それは妊娠の診断書で、裏には彼女の告白がかかれている。アレックスに知らせないことを決めたマルコはそのまま隠してしまう、いったい、あの手紙の裏にかかれていたことはなんなのか?最後まで観客を引き込む見事な伏線となるのである。
ヴェラの葬儀の準備をしたマルコだが、突然倒れてしまう。マルコは病気だったのである。そして、ヴェラの葬儀の後、死んでしまう。葬儀に向かうマルコが、車のダッシュボードに手紙を隠すカットが入る。
いたたまれないアレックスは、すべての原因のロベルトを殺すべく、ピストルを持って出かけるが、ロベルトの家について、ダッシュボードのピストルを出すときにマルコが隠したヴェラの手紙を見つける。そしてすべてが明らかになる。
ヴェラが妊娠していた子供は、アレックスの子供だが、アレックスと自分はそれぞれ別々の存在になっているように感じ、孤独感が募っていたことがかかれていた。そして、その孤独感の中、自殺未遂をしたときにロベルトに助けられたとかかれていた。
フラッシュバックして語られるこれまでのロベルトとヴェラのいきさつ、そして、息子に見つかった過去などを映像で描いていく。
そして、物語は大団円を迎えるのである。
恐ろしいほどに映像表現を徹底し、いわば芸術的な画面づくりに圧倒される一方で、ストーリー構成の組立のうまさで、混乱させずに観客を引き込む手腕がすばらしい一本。
葬儀の場面の山肌の曲線や、雨の流れが水たまりに流れていく様、さらにその水たまりにふわっと家が浮かんで写るショットなど、見事な映像描写にも引き込まれてしまう。まさしく、傑作だった。
「やさしい人」
みっともない中年おやじの、ヒステリック映画と一刀両断するには、ちょっとはばかられる一本。監督はギヨーム・ブラックである。
今や落ちぶれたミュージシャンマクシムが、ギターで作曲しているシーンに始まる。

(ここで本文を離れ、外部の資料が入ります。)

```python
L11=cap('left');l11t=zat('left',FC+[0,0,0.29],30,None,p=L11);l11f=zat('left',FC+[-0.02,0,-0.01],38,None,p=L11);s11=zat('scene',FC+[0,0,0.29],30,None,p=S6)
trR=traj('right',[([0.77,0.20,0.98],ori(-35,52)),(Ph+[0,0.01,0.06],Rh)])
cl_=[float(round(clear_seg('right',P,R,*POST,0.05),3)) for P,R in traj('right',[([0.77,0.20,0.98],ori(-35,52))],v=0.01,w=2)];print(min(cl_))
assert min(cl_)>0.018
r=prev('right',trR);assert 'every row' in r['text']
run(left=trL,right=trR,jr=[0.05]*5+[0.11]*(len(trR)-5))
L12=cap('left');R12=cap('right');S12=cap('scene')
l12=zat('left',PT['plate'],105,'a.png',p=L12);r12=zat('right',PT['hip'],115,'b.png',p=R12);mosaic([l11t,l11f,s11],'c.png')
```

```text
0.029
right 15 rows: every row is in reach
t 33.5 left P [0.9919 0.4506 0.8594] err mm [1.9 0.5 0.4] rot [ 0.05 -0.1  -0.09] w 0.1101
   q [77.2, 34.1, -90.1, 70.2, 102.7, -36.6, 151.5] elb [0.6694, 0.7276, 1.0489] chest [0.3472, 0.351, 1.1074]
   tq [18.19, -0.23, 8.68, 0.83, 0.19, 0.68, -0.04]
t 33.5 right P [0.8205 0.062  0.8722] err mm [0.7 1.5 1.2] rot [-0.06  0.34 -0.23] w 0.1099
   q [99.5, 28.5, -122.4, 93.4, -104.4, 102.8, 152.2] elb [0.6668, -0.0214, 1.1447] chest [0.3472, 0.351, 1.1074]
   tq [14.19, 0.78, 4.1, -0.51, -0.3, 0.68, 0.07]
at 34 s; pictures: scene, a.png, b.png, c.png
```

ある日、彼を取材に一人のキュートな女の子メロディがやってくる。
みるみるお互いが牽かれ、というか、ほぼ一方的にマクシムが牽かれ、やがて熱い恋仲になるが、メロディが旅行にでかけてから、全く音信不通になる。そして、次第に焦燥感がつのるマクシムは、メロディが元彼と一緒にいる場面をみるに及び、ヒステリックになってしまう。そして、ピストルで脅して、彼女を監禁。しかし、当然警察に捕まる。
ところが、メロディはマクシムの行動をほとんど否定、結局元彼も告発を取り消し、マクシムは釈放される。
飼い犬を効果的に使った導入部と、ちょっと憎めない女好きの父親の存在が、いい感じで始まるのだが、今一つはじけきらないうちに、マクシムのヒステリックシーンへ流れ、みるみる下世話な映画になっていくあたりはいただけない。
結局、釈放された後、父とマクシムが二人で自転車に乗るさわやかなシーンで締めくくり、救いがみられるとはいえ、個人的には好きになれない映画だった。